Create a precise atof() implementation in c

Question

I have written an atof() implementation in c . I am facing rounding off errors in this implementation . So , putting in a test value of 1236.965 gives a result of 1236.964966 but the library atof() function reurns 1236.965000 . My question is , how to make the user defined atof() implementation more 'correct' ?

Can the library definition of atof() be found somewhere ?

#include <stdio.h>
#include <stdlib.h>
#include <math.h>

float str_to_float(char *);
void float_to_str(float,char *);

int main(){
    int max_size;
    float x;
    char *arr;
    printf("Enter max size of string : ");
    scanf("%d",&max_size);
    arr=malloc((max_size+1)*sizeof(char));
    scanf("%s",arr);
    x=str_to_float(arr);
    printf("%f\n%f",x,atof(arr));
    return 0;
}

float str_to_float(char *arr){
    int i,j,flag;
    float val;
    char c;
    i=0;
    j=0;
    val=0;
    flag=0;
    while ((c = *(arr+i))!='\0'){
//      if ((c<'0')||(c>'9')) return 0;
        if (c!='.'){
            val =(val*10)+(c-'0');
            if (flag == 1){
                --j;
            }
        }
        if (c=='.'){ if (flag == 1) return 0; flag=1;}
        ++i;
    }
    val = val*pow(10,j);
    return val;
}

Answer 1

Change all your floats to doubles. When I tested it, that gave the same result as the library function atof for your test case.

atof returns double, not float. Remember that it actually is double and not float that is the "normal" floating-point type in C. A floating-point literal, such as 3.14, is of type double, and library functions such as sin, log and (the perhaps deceptively named) atof work with doubles.

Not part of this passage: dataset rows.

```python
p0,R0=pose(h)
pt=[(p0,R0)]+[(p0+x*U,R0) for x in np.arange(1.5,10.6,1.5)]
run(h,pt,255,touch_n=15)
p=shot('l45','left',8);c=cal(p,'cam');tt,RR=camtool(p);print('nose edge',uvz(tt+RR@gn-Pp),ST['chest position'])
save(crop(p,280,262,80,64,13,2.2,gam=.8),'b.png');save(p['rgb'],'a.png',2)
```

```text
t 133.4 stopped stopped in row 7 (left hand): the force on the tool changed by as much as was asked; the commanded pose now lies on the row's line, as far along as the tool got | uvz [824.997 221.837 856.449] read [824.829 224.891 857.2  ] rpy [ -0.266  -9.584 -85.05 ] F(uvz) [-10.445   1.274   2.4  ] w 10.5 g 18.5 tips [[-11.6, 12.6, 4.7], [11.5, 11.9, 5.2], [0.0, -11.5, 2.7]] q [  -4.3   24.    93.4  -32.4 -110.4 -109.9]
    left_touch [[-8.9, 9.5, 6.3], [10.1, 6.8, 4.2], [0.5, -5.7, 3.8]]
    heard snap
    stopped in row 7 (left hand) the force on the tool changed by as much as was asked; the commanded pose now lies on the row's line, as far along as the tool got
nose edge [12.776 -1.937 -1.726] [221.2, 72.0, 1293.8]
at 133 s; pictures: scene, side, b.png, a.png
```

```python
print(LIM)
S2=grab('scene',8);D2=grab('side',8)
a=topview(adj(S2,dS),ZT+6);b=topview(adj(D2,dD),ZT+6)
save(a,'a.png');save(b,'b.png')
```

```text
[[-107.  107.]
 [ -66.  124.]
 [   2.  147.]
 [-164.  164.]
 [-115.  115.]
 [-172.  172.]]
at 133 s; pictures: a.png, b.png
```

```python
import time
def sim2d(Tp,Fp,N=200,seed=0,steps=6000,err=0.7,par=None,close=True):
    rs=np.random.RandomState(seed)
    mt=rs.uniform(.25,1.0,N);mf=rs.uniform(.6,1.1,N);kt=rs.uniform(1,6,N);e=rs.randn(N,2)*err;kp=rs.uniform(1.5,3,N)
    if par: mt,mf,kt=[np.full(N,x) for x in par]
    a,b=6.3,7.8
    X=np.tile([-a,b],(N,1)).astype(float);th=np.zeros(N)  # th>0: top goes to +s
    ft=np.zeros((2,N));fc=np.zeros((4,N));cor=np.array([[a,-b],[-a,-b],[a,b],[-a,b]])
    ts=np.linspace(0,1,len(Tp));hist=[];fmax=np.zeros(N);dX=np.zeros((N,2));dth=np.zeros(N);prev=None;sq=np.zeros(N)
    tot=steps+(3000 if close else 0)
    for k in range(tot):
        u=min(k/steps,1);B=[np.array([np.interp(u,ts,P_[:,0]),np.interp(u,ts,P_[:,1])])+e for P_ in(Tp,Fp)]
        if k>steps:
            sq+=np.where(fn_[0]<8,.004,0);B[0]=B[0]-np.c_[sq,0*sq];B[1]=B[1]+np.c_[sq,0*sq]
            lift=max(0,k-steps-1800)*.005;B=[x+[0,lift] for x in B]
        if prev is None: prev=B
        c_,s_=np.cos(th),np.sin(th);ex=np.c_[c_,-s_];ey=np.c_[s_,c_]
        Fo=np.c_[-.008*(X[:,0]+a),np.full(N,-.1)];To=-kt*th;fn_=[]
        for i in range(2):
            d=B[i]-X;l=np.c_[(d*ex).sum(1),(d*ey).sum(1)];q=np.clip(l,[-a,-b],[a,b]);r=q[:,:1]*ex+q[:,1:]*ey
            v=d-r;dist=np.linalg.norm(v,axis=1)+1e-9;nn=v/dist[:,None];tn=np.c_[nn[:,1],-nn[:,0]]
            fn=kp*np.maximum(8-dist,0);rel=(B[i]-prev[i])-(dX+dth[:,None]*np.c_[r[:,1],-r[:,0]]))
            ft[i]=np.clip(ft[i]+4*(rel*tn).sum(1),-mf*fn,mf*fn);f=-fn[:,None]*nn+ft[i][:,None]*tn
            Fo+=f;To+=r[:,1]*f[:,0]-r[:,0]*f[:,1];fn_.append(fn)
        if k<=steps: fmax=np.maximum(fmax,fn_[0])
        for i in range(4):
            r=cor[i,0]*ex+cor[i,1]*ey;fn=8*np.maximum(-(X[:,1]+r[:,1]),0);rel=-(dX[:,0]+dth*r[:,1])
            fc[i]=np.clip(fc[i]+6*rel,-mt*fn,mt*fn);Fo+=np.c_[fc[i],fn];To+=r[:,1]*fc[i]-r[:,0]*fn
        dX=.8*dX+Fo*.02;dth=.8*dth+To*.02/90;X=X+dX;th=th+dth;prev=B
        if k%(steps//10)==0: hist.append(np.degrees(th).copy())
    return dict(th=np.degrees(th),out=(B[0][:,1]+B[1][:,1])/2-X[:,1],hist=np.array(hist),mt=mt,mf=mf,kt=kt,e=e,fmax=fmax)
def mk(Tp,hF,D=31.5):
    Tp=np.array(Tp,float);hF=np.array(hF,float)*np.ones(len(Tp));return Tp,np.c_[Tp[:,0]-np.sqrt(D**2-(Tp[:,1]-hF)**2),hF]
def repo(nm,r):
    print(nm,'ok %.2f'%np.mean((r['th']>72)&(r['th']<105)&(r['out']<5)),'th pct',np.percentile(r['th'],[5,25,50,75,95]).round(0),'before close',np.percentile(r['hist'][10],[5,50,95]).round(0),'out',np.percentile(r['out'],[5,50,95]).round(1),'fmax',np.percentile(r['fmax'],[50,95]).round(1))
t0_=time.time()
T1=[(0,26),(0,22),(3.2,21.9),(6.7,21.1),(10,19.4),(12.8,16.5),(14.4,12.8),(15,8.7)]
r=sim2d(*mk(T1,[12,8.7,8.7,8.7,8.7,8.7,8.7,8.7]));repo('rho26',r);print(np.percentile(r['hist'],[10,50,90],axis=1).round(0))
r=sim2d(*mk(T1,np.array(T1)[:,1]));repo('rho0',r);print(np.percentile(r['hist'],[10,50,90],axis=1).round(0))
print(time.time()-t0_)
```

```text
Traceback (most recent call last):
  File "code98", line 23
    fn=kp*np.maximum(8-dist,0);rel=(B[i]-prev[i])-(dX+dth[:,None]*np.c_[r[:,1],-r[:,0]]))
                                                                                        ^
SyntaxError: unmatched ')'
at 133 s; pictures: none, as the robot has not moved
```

It will still not be "precise", though. The closest you can get to 1236.965 as a float is (exactly) 1236.9649658203125, and as a double 1236.964999999999918145476840436458587646484375, which will be rounded to 1236.965000 by printf. No matter how many bits you have in a binary floating-point number, 1236.965 can't be exactly represented, similar to how 1/3 can't be exactly represented with a finite number of decimal digits: 0.3333333333333333...

And also, as seen in the discussion in comments, this is a hard problem, with many possible pitfalls if you want code that will always give the closest value.

Answer 2

I used your code as inspiration to write my own. What other commenters and answers do not recognize is that the original reason for the question is an embedded situation. In my case the library "atof" pulls in something that does "printf" which pulls in "systemcalls" which I don't have.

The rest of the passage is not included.